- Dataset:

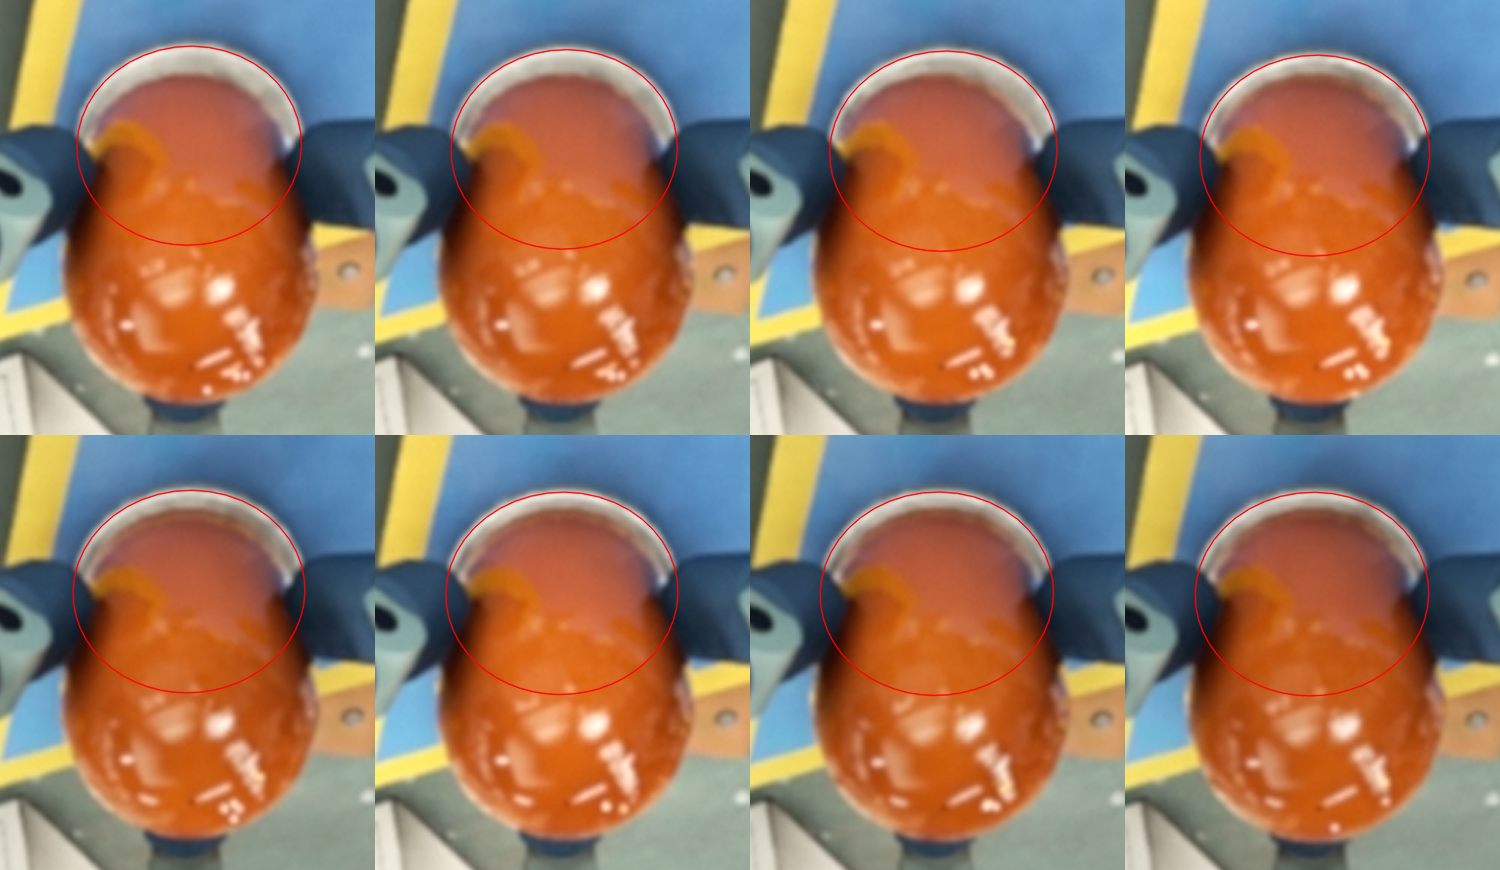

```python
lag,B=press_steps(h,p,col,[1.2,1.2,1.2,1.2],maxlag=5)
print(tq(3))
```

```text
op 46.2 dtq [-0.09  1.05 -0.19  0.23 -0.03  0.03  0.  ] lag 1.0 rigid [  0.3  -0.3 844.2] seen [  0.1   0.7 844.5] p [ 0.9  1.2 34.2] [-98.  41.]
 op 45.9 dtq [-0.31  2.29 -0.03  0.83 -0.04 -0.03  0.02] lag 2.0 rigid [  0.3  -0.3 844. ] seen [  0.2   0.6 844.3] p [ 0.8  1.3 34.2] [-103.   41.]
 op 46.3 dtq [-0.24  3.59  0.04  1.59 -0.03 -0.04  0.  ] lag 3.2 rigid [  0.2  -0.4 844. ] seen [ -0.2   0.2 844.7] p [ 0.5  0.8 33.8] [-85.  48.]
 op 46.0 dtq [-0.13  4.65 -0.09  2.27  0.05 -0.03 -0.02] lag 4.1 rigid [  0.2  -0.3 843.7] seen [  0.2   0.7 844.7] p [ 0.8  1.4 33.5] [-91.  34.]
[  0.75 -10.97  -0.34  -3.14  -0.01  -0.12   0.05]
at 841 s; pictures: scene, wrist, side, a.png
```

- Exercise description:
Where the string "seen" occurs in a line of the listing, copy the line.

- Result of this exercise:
op 46.2 dtq [-0.09  1.05 -0.19  0.23 -0.03  0.03  0.  ] lag 1.0 rigid [  0.3  -0.3 844.2] seen [  0.1   0.7 844.5] p [ 0.9  1.2 34.2] [-98.  41.]
 op 45.9 dtq [-0.31  2.29 -0.03  0.83 -0.04 -0.03  0.02] lag 2.0 rigid [  0.3  -0.3 844. ] seen [  0.2   0.6 844.3] p [ 0.8  1.3 34.2] [-103.   41.]
 op 46.3 dtq [-0.24  3.59  0.04  1.59 -0.03 -0.04  0.  ] lag 3.2 rigid [  0.2  -0.4 844. ] seen [ -0.2   0.2 844.7] p [ 0.5  0.8 33.8] [-85.  48.]
 op 46.0 dtq [-0.13  4.65 -0.09  2.27  0.05 -0.03 -0.02] lag 4.1 rigid [  0.2  -0.3 843.7] seen [  0.2   0.7 844.7] p [ 0.8  1.4 33.5] [-91.  34.]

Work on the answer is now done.